Optimization analysis of the number and location of holding control steps : A simulation-based evaluation of line number 1, Stockholm

Abstract: Summary   The growing congestion problems in big cities result in growing need for public transport services. In order to attract new users, public transport operators are looking for methods to improve  their performance  and level of service.   Service reliability  is one of the main   objectives   of  public  transport   operators.   Various   sources   of  service   uncertainty   can   causebus  bunching:  buses  from  the same  line tend  to bunch  together  due to a positive feedback  loop,  unless  control  measures   are  implemented.   The  most  commonly   used strategy for preventing service irregularity is  to define holding points along the bus route. The design of the holding strategy involves the determination  of the optimal number and location of holding points, as well as the holding criteria. These strategies are classified to schedule-  or  headway-based.   Previous  studies  showed  that  headway-based   strategies have the potential  to improve  transit  performance  from both passengers  and operators perspectives.   This thesis analyzes the performance of optimization algorithms when solving the holding problem.

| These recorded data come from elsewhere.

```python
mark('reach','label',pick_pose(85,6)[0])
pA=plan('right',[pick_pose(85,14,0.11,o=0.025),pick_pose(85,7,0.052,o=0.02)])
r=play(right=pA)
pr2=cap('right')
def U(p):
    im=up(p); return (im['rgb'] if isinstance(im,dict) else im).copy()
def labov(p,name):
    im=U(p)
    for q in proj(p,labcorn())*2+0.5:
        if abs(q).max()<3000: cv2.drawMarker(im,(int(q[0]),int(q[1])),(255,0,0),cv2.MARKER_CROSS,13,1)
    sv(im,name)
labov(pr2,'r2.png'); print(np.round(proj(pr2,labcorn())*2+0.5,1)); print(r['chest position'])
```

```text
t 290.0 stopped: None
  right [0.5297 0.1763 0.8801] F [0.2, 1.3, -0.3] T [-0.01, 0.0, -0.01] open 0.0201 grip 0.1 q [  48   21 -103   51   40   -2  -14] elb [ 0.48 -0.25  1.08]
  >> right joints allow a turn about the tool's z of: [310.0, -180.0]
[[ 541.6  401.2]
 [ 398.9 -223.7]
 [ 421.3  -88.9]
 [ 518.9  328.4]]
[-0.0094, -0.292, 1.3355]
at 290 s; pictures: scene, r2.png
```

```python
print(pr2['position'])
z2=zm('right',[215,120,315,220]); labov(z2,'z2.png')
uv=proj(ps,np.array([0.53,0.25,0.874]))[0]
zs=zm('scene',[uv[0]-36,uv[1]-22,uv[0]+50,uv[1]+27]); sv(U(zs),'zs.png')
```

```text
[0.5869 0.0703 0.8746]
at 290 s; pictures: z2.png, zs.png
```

The optimization process involves the determination  of time point location for a given  headway-based   strategy.   The  evaluation   of  candidate   solutions   is  based  on  a mesoscopic  transit simulation.  The input data for the simulation  corresponds  to the bus line number 1 in Stockholm city.   The  objective  function  is  made  up  of  the  weighted  sum  of  all  time  components  that passengers  experience:  in-vehicle  riding  time,  dwell  time,  waiting  time  at stop  and  on- board holding time.The optimization was carried out by greedy and genetic algorithms.  In addition, a multi-objective  function that incorporated  the performance  from the operator perspective was solved using a multi-objective genetic algorithm.   The results demonstrate  the potential benefits from optimizing the location of time point stops.  The  best  solution  results  in  an  improvement   of  around  11%  in  the  objective function value. Interestingly, the results indicate that wrongly chosen time point stops can yield transit performance that is worse off than having no holding control.